Hoewel er in 1939 al een bedreigende situatie bestond, konden veel burgers toch nog niet vermoeden wat hen een jaar later te wachten stond.

Hitler was al sinds 1933 in Duitsland aan de macht, de economische situatie was erbarmelijk en in november 1938 vond de Kristallnacht plaats, waarin de nazi’s in diverse Duitse steden vele Joden vermoordden en hun bezittingen vernielden.

De wereld stond aan de vooravond van een historische gebeurtenis met een immense impact op de gehele wereldbevolking. Ondanks de sociale onrust in ons hele land ging net zoals in alle andere dorpen ook in Mill het gewone dagelijkse leven zijn gangetje.

Burgemeester Jonkheer Mr. Carel van Nispen tot Sevenaer vertelde aan de Raad, dat er armoede onder sommige inwoners heerste en dat hun huisvesting onder de maat was. Ook kampte de gemeente met financiële tekorten. De kerken van onze parochies zaten er echter warmpjes bij. “De herders leidden hun schaapkens met wijsheid, zuinigheid en een groot geloof”.  De kerk in Mill was te klein geworden.  Er werden  2 zijkapellen aangebouwd en ondanks die uitgave was het kerkbestuur nog goed bij kas. Er bleek dus ruimte om maar liefst 5000 gulden te lenen aan Mill en ook aan St. Hubert. De gebeden van de burgemeester waren gehoord! 

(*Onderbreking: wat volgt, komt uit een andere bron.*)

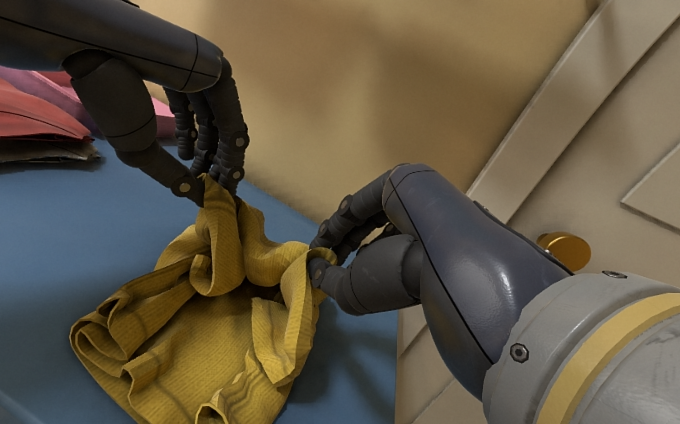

De 5-jarige kleuters werden met redelijk harde hand klaar gestoomd voor het echte leven door de zusters Franciscanessen. Zuster Fabiana en zuster Bertha dreigden de dreumesen met de muizenkast. Als straf voor ongehoord gedrag werd menig deugniet opgesloten in de bezemkast tussen de bezems en de emmers. Ook voor de bouw van een nieuwe kleuterschool waren de financiën nog toereikend. Daarbij hoorde ook een onberispelijke kledij van de kleuters: lange mouwtjes, kousjes tot over de knie, broekspijpjes tot onder de knie en brandschone handjes.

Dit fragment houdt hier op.